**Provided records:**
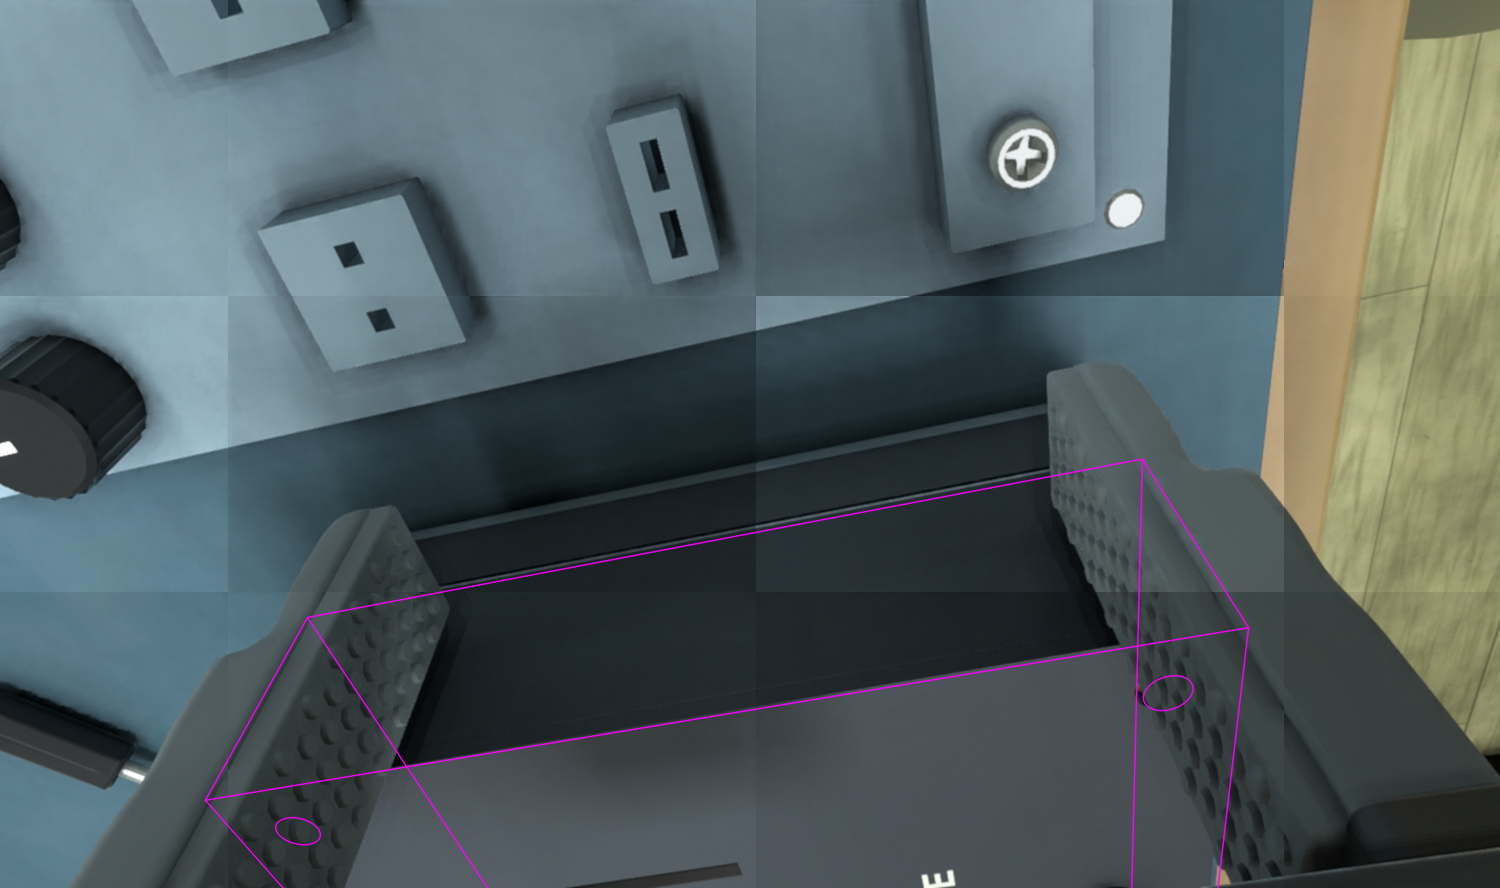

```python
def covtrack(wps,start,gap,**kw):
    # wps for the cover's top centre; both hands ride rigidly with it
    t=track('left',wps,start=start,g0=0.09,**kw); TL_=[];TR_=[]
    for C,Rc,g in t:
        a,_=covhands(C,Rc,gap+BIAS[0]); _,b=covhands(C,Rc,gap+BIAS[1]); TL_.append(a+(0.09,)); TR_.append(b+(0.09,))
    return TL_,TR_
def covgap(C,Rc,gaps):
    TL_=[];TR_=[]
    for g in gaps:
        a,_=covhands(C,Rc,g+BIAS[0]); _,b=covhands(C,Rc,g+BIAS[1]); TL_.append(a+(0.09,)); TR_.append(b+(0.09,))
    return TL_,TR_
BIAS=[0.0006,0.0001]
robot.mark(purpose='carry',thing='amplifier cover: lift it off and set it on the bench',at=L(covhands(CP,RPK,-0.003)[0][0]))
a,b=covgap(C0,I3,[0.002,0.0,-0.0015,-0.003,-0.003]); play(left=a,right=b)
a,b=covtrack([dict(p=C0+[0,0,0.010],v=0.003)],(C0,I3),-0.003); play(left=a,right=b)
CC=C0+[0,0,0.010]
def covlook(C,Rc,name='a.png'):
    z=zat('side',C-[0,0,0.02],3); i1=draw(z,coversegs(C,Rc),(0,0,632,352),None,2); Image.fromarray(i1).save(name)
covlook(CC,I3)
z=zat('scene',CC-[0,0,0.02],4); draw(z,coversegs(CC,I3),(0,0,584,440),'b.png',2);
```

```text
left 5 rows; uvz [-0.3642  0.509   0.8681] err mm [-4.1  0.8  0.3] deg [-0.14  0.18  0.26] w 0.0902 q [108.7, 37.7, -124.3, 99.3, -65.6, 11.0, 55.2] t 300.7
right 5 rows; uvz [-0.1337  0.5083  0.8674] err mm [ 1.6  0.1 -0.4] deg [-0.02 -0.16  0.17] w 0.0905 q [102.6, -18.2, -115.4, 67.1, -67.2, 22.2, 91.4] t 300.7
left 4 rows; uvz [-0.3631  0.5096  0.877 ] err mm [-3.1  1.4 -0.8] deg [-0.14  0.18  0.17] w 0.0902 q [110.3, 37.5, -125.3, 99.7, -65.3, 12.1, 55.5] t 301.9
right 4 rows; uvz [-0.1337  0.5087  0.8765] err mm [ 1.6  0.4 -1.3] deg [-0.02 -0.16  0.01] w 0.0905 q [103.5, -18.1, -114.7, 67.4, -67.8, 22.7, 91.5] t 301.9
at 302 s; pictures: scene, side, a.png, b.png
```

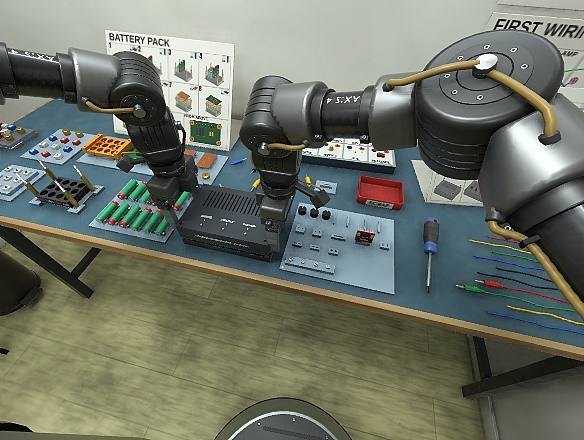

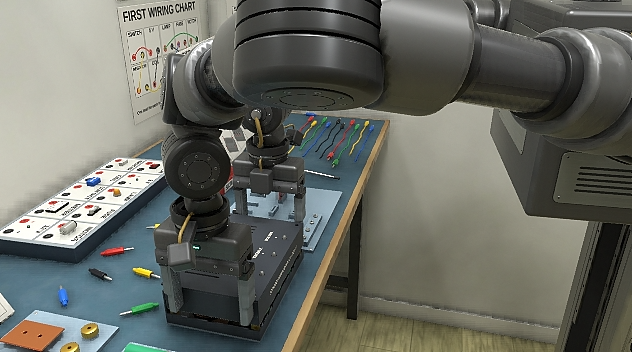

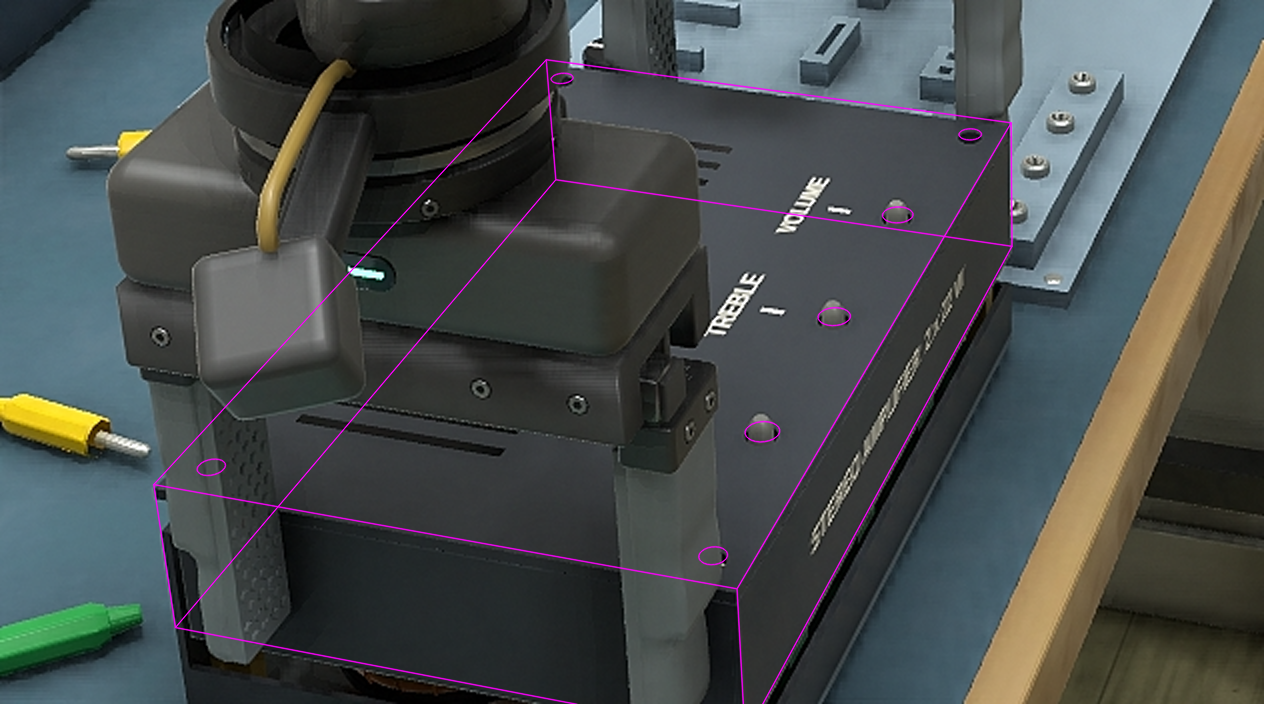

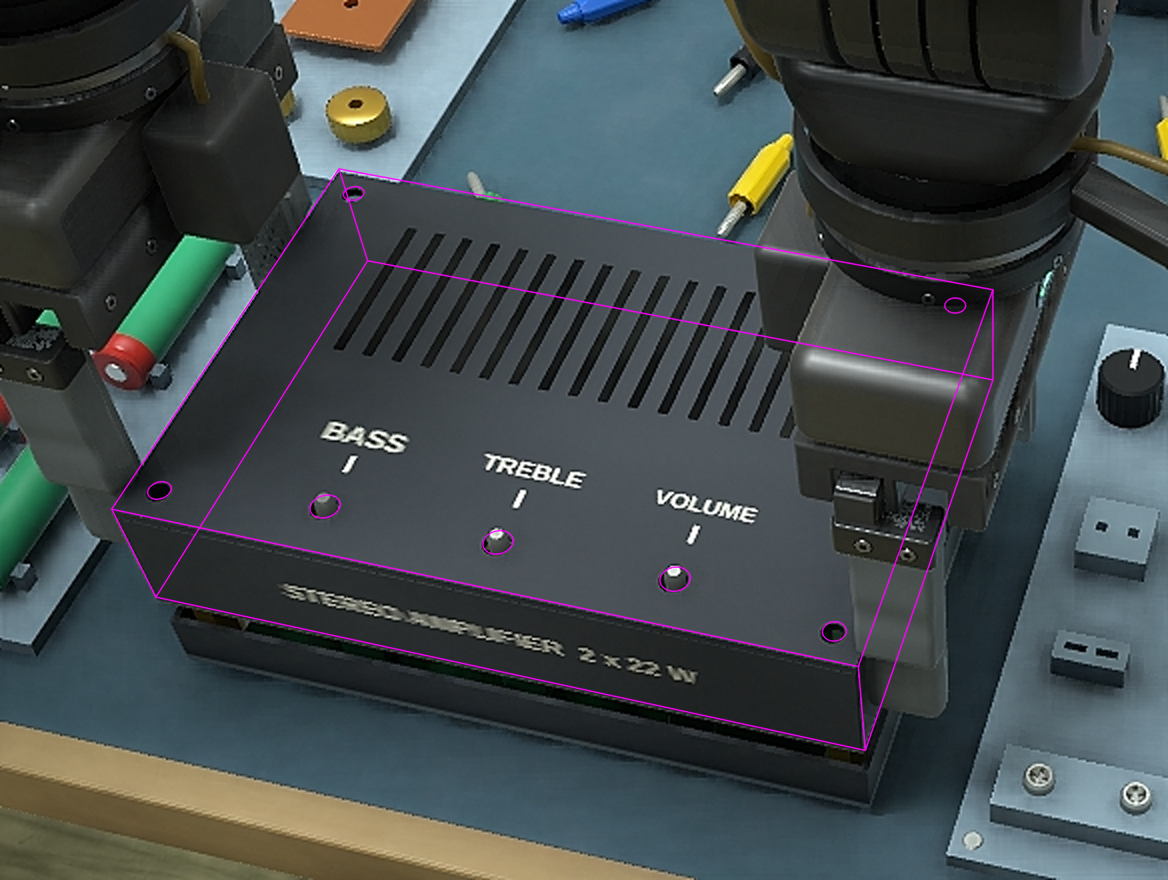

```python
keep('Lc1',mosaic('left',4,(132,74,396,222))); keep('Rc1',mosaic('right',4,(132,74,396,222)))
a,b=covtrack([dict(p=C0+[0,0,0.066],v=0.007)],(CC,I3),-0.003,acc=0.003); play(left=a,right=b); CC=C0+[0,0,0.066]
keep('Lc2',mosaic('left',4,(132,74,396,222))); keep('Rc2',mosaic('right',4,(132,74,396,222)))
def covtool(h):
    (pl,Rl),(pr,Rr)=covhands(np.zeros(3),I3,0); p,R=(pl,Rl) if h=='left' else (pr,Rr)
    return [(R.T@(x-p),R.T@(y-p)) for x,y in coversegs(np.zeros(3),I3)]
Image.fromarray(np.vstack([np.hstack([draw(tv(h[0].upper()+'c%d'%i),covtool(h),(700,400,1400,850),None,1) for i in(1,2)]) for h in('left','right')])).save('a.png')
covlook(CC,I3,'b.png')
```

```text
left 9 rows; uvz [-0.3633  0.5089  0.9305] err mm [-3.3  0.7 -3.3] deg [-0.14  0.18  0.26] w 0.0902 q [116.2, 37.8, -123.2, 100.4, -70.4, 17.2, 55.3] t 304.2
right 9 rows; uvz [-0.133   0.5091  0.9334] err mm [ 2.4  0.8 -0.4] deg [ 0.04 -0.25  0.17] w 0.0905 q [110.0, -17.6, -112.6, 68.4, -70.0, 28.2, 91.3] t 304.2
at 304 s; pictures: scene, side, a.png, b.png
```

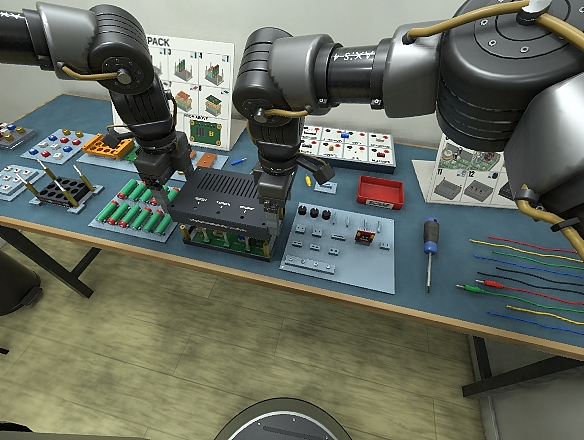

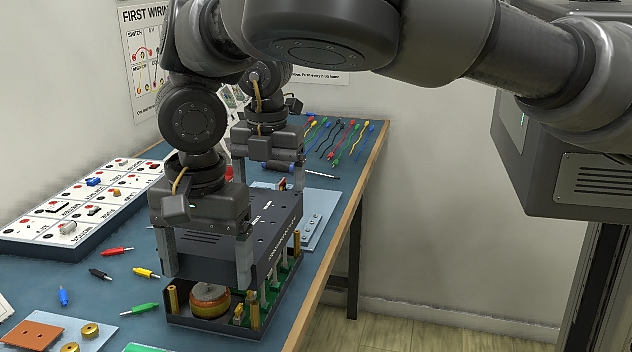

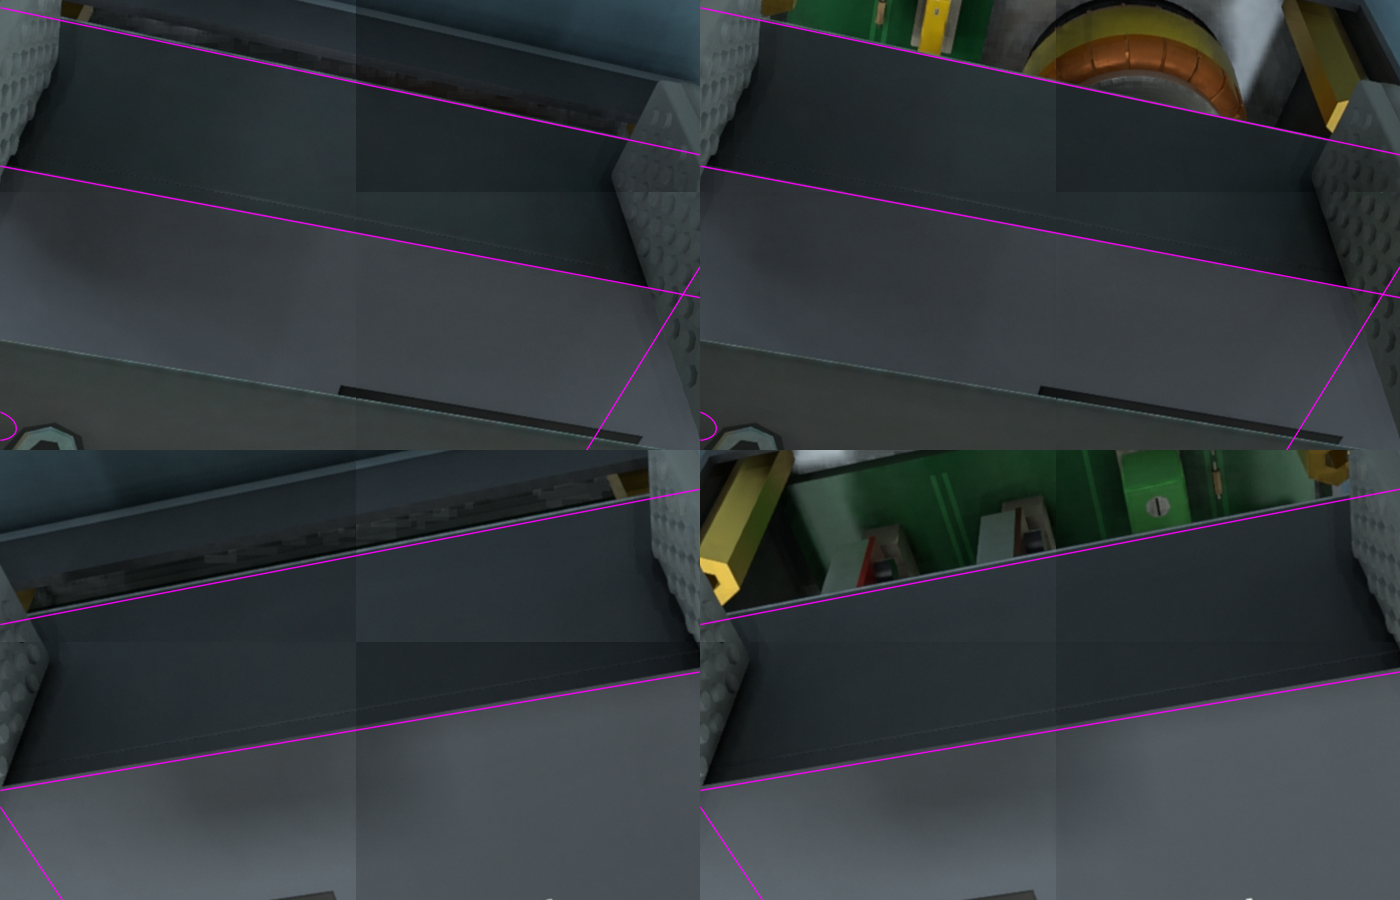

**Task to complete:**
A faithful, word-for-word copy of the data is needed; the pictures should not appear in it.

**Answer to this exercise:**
```python
def covtrack(wps,start,gap,**kw):
    # wps for the cover's top centre; both hands ride rigidly with it
    t=track('left',wps,start=start,g0=0.09,**kw); TL_=[];TR_=[]
    for C,Rc,g in t:
        a,_=covhands(C,Rc,gap+BIAS[0]); _,b=covhands(C,Rc,gap+BIAS[1]); TL_.append(a+(0.09,)); TR_.append(b+(0.09,))
    return TL_,TR_
def covgap(C,Rc,gaps):
    TL_=[];TR_=[]
    for g in gaps:
        a,_=covhands(C,Rc,g+BIAS[0]); _,b=covhands(C,Rc,g+BIAS[1]); TL_.append(a+(0.09,)); TR_.append(b+(0.09,))
    return TL_,TR_
BIAS=[0.0006,0.0001]
robot.mark(purpose='carry',thing='amplifier cover: lift it off and set it on the bench',at=L(covhands(CP,RPK,-0.003)[0][0]))
a,b=covgap(C0,I3,[0.002,0.0,-0.0015,-0.003,-0.003]); play(left=a,right=b)
a,b=covtrack([dict(p=C0+[0,0,0.010],v=0.003)],(C0,I3),-0.003); play(left=a,right=b)
CC=C0+[0,0,0.010]
def covlook(C,Rc,name='a.png'):
    z=zat('side',C-[0,0,0.02],3); i1=draw(z,coversegs(C,Rc),(0,0,632,352),None,2); Image.fromarray(i1).save(name)
covlook(CC,I3)
z=zat('scene',CC-[0,0,0.02],4); draw(z,coversegs(CC,I3),(0,0,584,440),'b.png',2);
```

```text
left 5 rows; uvz [-0.3642  0.509   0.8681] err mm [-4.1  0.8  0.3] deg [-0.14  0.18  0.26] w 0.0902 q [108.7, 37.7, -124.3, 99.3, -65.6, 11.0, 55.2] t 300.7
right 5 rows; uvz [-0.1337  0.5083  0.8674] err mm [ 1.6  0.1 -0.4] deg [-0.02 -0.16  0.17] w 0.0905 q [102.6, -18.2, -115.4, 67.1, -67.2, 22.2, 91.4] t 300.7
left 4 rows; uvz [-0.3631  0.5096  0.877 ] err mm [-3.1  1.4 -0.8] deg [-0.14  0.18  0.17] w 0.0902 q [110.3, 37.5, -125.3, 99.7, -65.3, 12.1, 55.5] t 301.9
right 4 rows; uvz [-0.1337  0.5087  0.8765] err mm [ 1.6  0.4 -1.3] deg [-0.02 -0.16  0.01] w 0.0905 q [103.5, -18.1, -114.7, 67.4, -67.8, 22.7, 91.5] t 301.9
at 302 s; pictures: scene, side, a.png, b.png
```





```python
keep('Lc1',mosaic('left',4,(132,74,396,222))); keep('Rc1',mosaic('right',4,(132,74,396,222)))
a,b=covtrack([dict(p=C0+[0,0,0.066],v=0.007)],(CC,I3),-0.003,acc=0.003); play(left=a,right=b); CC=C0+[0,0,0.066]
keep('Lc2',mosaic('left',4,(132,74,396,222))); keep('Rc2',mosaic('right',4,(132,74,396,222)))
def covtool(h):
    (pl,Rl),(pr,Rr)=covhands(np.zeros(3),I3,0); p,R=(pl,Rl) if h=='left' else (pr,Rr)
    return [(R.T@(x-p),R.T@(y-p)) for x,y in coversegs(np.zeros(3),I3)]
Image.fromarray(np.vstack([np.hstack([draw(tv(h[0].upper()+'c%d'%i),covtool(h),(700,400,1400,850),None,1) for i in(1,2)]) for h in('left','right')])).save('a.png')
covlook(CC,I3,'b.png')
```

```text
left 9 rows; uvz [-0.3633  0.5089  0.9305] err mm [-3.3  0.7 -3.3] deg [-0.14  0.18  0.26] w 0.0902 q [116.2, 37.8, -123.2, 100.4, -70.4, 17.2, 55.3] t 304.2
right 9 rows; uvz [-0.133   0.5091  0.9334] err mm [ 2.4  0.8 -0.4] deg [ 0.04 -0.25  0.17] w 0.0905 q [110.0, -17.6, -112.6, 68.4, -70.0, 28.2, 91.3] t 304.2
at 304 s; pictures: scene, side, a.png, b.png
```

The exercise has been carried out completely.